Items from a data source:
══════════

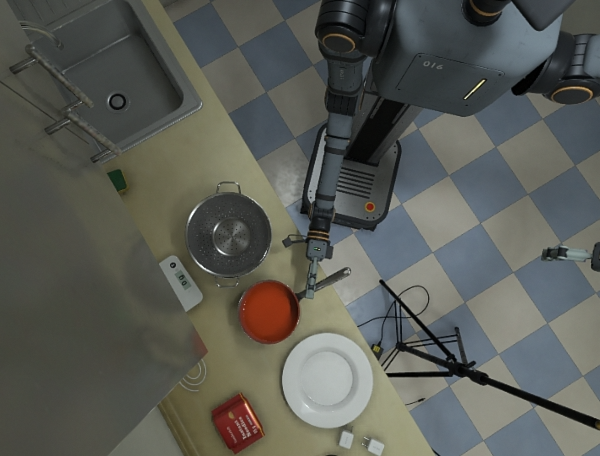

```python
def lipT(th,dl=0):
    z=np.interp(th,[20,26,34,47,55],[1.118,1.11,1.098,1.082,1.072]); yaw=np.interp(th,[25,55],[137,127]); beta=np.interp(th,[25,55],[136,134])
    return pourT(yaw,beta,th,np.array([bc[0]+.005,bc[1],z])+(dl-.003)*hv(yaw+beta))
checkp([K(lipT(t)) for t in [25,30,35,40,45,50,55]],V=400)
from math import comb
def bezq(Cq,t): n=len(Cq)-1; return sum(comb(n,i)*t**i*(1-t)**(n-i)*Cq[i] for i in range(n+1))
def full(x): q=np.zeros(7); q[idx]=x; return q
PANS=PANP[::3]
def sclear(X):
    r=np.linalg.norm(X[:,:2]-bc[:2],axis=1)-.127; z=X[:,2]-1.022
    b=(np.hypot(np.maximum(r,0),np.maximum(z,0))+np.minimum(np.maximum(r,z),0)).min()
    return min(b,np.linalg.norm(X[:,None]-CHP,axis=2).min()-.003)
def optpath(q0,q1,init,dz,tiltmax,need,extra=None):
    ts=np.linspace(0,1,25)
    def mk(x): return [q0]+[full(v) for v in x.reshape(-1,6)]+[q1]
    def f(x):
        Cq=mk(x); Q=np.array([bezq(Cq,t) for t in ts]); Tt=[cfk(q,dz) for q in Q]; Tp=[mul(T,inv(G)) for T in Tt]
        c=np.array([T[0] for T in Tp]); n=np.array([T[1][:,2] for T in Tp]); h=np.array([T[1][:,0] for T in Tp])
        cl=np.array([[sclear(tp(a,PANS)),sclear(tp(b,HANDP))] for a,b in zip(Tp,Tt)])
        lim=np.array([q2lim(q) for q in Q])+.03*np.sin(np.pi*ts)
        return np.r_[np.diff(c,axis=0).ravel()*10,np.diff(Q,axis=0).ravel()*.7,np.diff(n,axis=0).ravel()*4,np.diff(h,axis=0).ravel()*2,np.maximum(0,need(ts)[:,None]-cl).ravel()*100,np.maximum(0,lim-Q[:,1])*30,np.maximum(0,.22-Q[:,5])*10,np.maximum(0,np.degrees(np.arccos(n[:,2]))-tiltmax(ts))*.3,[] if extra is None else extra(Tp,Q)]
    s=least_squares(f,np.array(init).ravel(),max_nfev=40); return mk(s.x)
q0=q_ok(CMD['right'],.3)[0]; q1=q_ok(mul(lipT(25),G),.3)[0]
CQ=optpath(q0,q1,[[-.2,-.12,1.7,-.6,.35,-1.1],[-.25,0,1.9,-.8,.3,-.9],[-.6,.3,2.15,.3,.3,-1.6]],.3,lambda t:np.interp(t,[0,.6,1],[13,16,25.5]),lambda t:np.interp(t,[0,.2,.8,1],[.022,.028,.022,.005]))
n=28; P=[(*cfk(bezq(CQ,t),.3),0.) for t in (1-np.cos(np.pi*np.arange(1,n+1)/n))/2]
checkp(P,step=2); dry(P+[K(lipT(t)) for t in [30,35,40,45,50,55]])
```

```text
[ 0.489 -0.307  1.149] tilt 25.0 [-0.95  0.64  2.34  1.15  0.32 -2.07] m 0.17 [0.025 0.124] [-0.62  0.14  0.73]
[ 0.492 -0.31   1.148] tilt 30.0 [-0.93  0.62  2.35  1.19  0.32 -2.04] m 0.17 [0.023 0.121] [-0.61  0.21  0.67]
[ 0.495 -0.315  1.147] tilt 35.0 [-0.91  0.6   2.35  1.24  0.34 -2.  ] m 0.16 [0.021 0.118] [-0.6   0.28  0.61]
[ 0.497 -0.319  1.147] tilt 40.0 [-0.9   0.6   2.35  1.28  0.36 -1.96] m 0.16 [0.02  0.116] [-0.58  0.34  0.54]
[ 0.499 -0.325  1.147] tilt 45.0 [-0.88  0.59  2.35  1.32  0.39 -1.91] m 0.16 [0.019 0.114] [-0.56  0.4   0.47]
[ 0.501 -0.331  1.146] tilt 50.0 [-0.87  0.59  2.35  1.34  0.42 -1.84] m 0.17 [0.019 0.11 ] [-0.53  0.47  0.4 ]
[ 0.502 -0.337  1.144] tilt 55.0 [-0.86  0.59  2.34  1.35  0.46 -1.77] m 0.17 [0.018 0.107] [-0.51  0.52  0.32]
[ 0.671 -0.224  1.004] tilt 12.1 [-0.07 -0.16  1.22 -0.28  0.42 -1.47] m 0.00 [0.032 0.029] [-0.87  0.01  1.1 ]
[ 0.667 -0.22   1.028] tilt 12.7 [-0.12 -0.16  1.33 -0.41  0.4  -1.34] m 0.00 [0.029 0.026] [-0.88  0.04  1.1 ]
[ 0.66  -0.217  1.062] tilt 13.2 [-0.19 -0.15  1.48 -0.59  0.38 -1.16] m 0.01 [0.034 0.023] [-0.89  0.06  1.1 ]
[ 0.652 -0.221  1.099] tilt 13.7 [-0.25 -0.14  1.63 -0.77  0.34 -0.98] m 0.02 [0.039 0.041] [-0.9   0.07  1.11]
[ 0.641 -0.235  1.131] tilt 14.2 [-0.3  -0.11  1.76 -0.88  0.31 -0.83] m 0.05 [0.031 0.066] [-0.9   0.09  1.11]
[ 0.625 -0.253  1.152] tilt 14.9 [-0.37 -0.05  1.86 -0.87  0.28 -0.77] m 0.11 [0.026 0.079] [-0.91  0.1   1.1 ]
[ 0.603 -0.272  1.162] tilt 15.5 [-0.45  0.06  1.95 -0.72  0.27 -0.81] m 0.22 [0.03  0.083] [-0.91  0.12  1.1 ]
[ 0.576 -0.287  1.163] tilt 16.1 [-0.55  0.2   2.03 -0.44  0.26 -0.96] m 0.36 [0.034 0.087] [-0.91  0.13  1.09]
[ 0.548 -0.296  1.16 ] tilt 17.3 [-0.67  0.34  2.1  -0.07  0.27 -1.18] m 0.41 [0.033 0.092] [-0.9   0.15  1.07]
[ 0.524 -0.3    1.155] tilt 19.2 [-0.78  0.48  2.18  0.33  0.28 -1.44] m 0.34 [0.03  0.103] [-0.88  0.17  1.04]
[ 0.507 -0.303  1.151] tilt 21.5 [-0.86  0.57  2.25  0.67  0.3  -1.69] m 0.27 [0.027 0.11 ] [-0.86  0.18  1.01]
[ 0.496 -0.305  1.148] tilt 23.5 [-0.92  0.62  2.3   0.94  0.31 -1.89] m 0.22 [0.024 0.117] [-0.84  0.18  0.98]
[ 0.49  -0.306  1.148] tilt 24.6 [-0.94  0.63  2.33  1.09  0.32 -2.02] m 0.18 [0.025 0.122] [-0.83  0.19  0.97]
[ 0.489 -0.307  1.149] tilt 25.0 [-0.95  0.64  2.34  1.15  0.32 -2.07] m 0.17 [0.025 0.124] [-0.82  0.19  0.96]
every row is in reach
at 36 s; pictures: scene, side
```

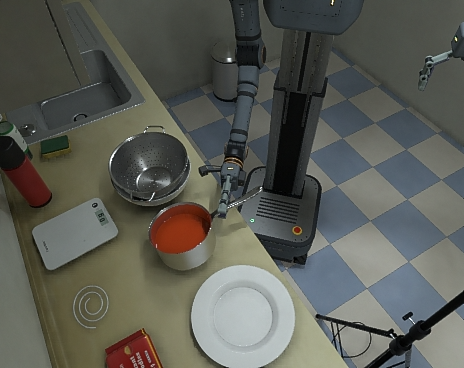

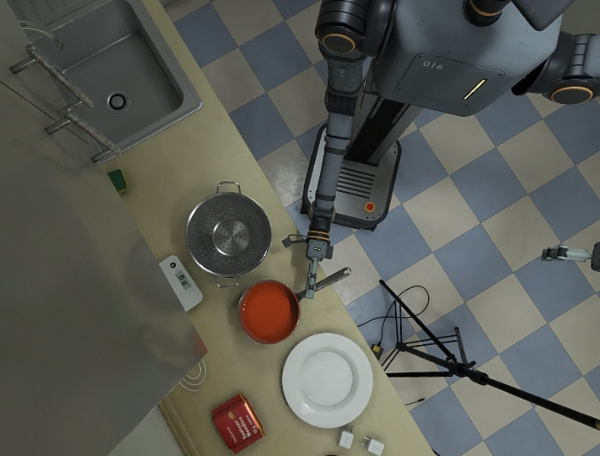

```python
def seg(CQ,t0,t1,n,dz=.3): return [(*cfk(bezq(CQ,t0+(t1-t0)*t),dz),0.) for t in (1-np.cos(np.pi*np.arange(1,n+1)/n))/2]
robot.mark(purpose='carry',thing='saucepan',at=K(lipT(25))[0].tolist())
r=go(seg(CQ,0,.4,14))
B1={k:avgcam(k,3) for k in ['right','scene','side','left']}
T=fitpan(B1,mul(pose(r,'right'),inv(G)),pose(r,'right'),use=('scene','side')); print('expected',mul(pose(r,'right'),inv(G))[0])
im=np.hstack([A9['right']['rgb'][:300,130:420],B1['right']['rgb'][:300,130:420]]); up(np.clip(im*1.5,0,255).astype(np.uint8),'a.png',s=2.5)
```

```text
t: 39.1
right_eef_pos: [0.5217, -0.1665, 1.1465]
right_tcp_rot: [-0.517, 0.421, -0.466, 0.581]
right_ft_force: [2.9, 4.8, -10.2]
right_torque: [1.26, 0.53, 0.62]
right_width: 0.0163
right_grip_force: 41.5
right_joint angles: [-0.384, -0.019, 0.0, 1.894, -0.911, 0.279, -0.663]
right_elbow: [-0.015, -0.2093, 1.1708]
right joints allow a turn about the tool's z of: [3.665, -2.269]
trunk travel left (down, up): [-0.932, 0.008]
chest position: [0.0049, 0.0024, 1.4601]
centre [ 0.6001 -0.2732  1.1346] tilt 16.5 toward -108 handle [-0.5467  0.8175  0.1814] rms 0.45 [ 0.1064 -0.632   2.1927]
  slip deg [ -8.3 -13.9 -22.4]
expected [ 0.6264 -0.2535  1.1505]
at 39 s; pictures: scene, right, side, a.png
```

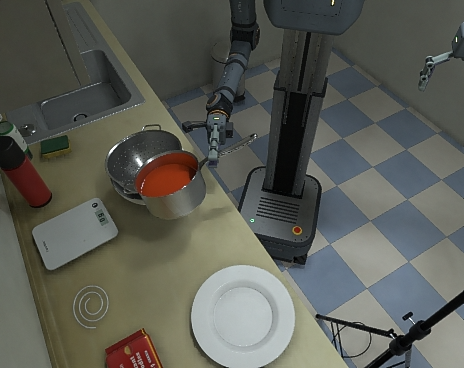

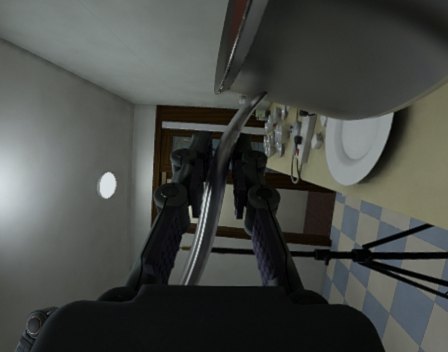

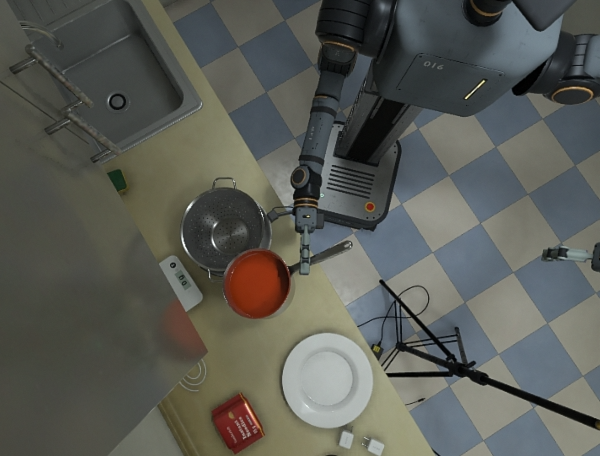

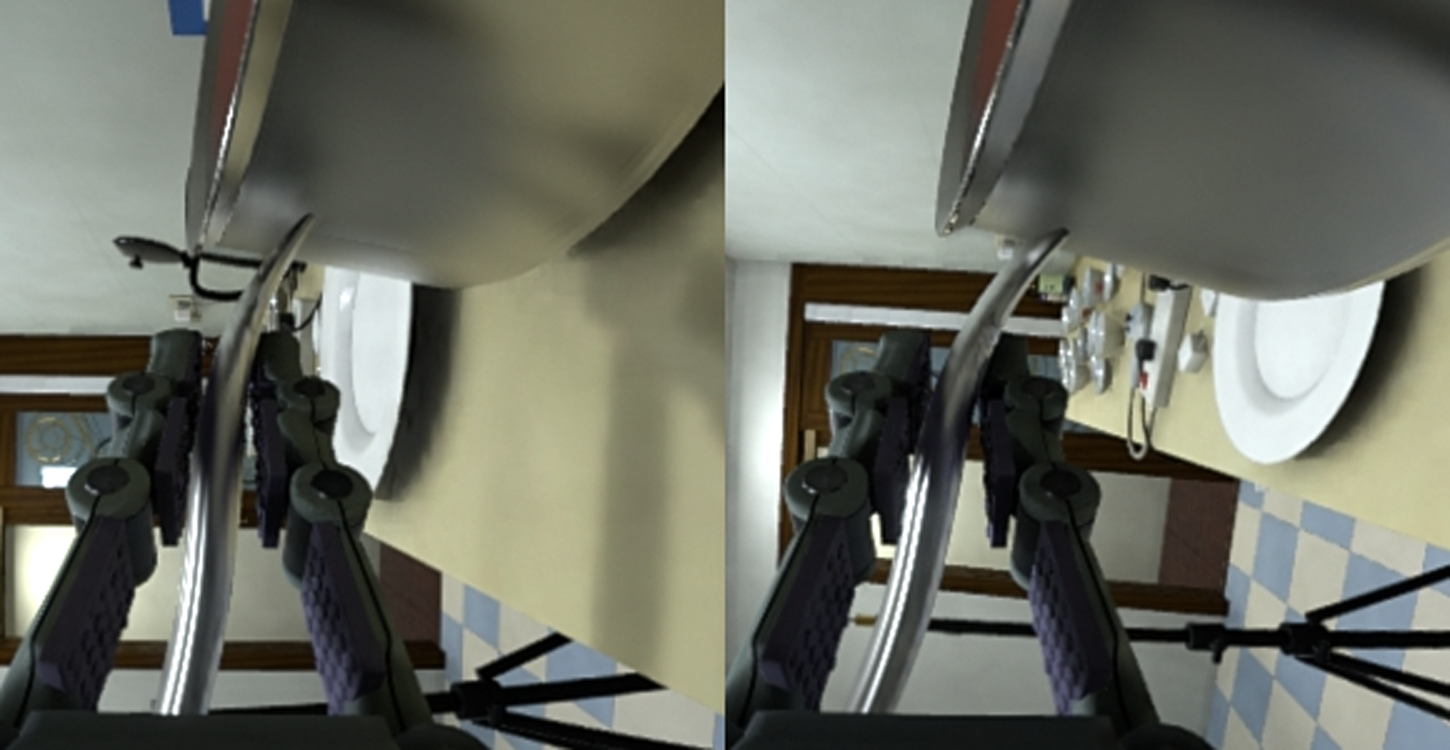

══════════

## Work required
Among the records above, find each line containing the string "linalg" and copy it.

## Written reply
    r=np.linalg.norm(X[:,:2]-bc[:2],axis=1)-.127; z=X[:,2]-1.022
    return min(b,np.linalg.norm(X[:,None]-CHP,axis=2).min()-.003)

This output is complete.